The going has been tough for the ruling CPI (M) at the Kozhikode Corporation for quite some time. From allegations of apathy in handling civic issues to cases of corruption, the cup of woes has been overflowing. Though it has tided over some of the unfair targeting by the opposition with relative ease, the eleven cases of corruption that it faces can be a tough nut to crack.
On top of the pile are the cases related to the implementation of Kerala Sustainable Urban Development Project (KSUDP)’s projects in the city -the E.K. Nayanar Flyover at Arayadathupalam, the Arayadathupalam-Eranhipalam Bypass Road and the city-wide sewerage project.
According to the FIR filed by the Vigilance and Anti-Corruption Bureau (VACB) on May 30, the construction of the flyover had incurred a loss, with the Corporation providing additional amount of Rs. 6 crores to the contractor after the completion of the work. In the case of the bypass road, cost escalations have caused a sum of Rs. 3 lakhs being lost from the exchequer. Though the project was completed during the previous council’s tenure, the funds were allotted to the contractor by the present council.
The sewerage project hit a roadblock after a commission that was appointed by the Munsiff Court to check the quality of the drain pipes used in the project found that the pipes were not of the stipulated standards and could lead to serious leaks under normal working conditions.

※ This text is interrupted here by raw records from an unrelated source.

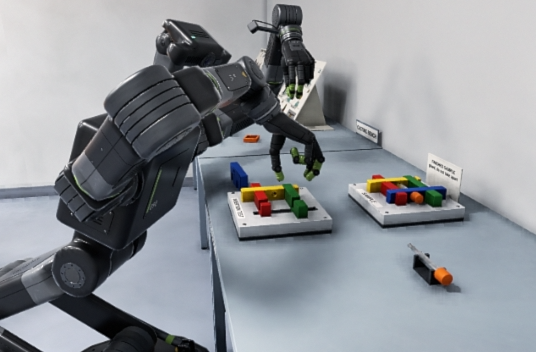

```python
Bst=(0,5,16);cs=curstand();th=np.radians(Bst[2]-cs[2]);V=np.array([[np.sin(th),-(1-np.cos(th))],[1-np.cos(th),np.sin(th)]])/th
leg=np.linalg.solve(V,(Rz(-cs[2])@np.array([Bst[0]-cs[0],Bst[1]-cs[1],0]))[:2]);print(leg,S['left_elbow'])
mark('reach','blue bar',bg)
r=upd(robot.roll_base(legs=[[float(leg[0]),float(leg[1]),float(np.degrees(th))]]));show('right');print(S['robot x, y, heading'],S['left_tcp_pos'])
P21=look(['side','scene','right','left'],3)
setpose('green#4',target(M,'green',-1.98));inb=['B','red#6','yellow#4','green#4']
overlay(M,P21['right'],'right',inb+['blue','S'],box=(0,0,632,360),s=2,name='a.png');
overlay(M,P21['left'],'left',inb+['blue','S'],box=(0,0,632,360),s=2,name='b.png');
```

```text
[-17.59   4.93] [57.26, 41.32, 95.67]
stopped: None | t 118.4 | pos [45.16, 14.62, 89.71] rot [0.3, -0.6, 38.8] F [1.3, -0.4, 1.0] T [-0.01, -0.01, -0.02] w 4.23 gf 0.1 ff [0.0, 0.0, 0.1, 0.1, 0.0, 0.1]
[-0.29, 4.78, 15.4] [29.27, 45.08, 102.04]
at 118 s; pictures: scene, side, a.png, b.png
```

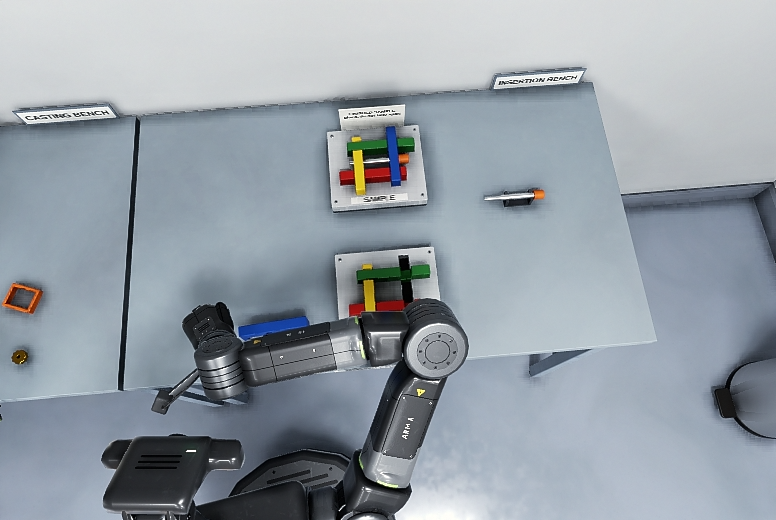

The report submitted on May 22, also points to serious health issues due to groundwater contamination from using such faulty pipes.

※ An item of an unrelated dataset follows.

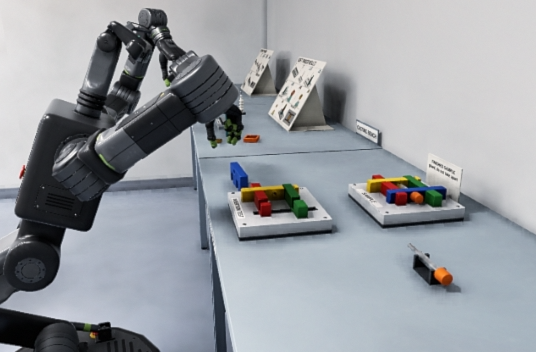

Another case relates to the irregularities in the distribution of assistance devices to the physically challenged by the Corporation from 2005 to 2010. The FIR filed on March 6 says that the corporation rejected the quotation of keltron and entrusted it to a private company. The company had selected the beneficiaries and distributed devices of lesser quality causing a loss of Rs. 8 lakhs to the corporation. Also, deserved beneficiaries did not get the devices.
The case related to the waste treatment plant in Njeliyanparamba had created a huge public uproar. The Corporation had allowed Socio-Economic Unit Foundation (SEUF) to run the plant from 2006 to 2008 without executing an agreement and had paid Rs. 1.5 crores without obtaining sanction from the Government. The FIR also says that the Corporation authorities had caused a loss of Rs. 22.46 lakhs in the re-purchase of compost from IL&FS (which has been running the plant since 2008).

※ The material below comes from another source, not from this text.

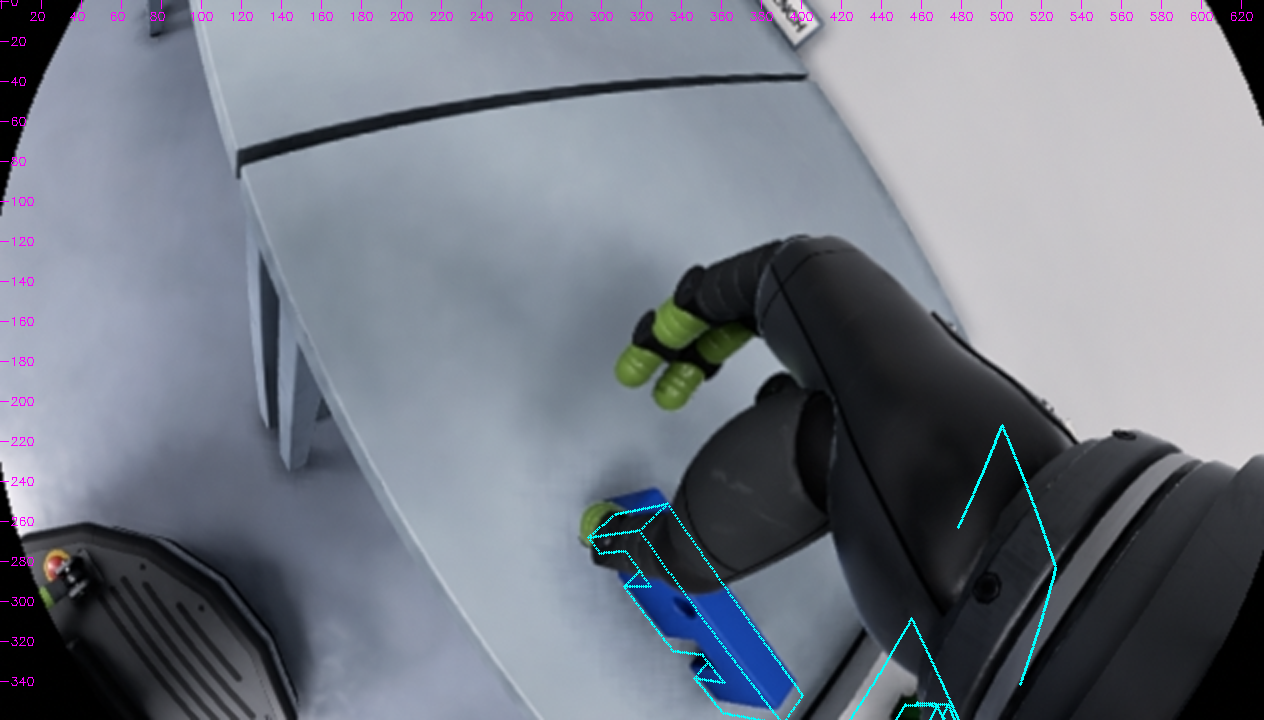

The lack of transparency in the awarding of contract to prepare the City Development Plan to Kochi based EMB planners also came in for harsh criticism. As per the FIR filed by the VACB in August last year, the corporation did not invite tender from any other agencies before deciding to award the contract. The project was not accepted by the central Government thus sustaining a loss of Rs. 11 lakhs to the corporation.
The VACB had also found irregularities in the utilisation of the relief fund of the corporation from 2005 to 2010. According to the FIR filed on March 6, the corporation utilised the relief fund in a non-transparent way without making registers for income or expenditure. Though the exact loss is not quantified, the report says that there is a shadow of suspicion in advance sanctioning of funds in certain cases.
In another FIR filed on March 6, the previous council’s authorities are accused of handing over the building of corporations’ night shelter at Palayam bus stand to a co-operative society for running a diagnostic and para medical laboratory on rent without a proper agreement. The loss in this case is Rs. 3.18 lakhs.
The Project officer of the Kudumbashree unit in the Kozhikode Corporation is pulled up in a case related to the failure to monitor the progress of work of the Kudumbashree units thus causing monetary loss to the corporation. The loss is not quantified in this case.
Even the ATM inside the Corporation premises has come under a cloud of corruption. In an FIR of the VACB in August last year, the corporation authorities are accused of causing a loss of Rs. 66,000 to the corporation by allowing the Punjab National Bank to operate an ATM for an annual rent of Rs. 6000. The same bank had opened another counter at the Police Club for an annual rent of Rs. 72,000.
A trip to Delhi invited yet another VACB case for the former Mayor as he and four other councillors were accused of causing a loss of Rs. 85,800 to the Corporation by undertaking a trip under the ‘fallacy’ that the trip was for the purpose of organizing pavilions of Central Government institutions for an industrial and agricultural exhibition.
The last case is on the purchase of a 40 KVA UPS and back up batteries as part of the office computerization work without ensuring th availability of sufficient load of electricity in the office to install the same, which caused a loss of Rs. 5.98 lakhs to the corporation.
On top of all this came the death of a woman by falling into an open drain in the city last week, followed by which there was a clamour for the resignation of the Mayor. Though the road was later found to be under the PWD’s responsibility, the pressure on the corporation for the negligence has not let up.
A majority of these cases pertains to the tenure of the previous council. But the ruling party will find it hard to absolve itself of all responsibilities as the composition of council is much the same, barring the Mayor. The shared responsibility of the opposition in passing many of the agendas which paved the way for these cases also needs to be mentioned.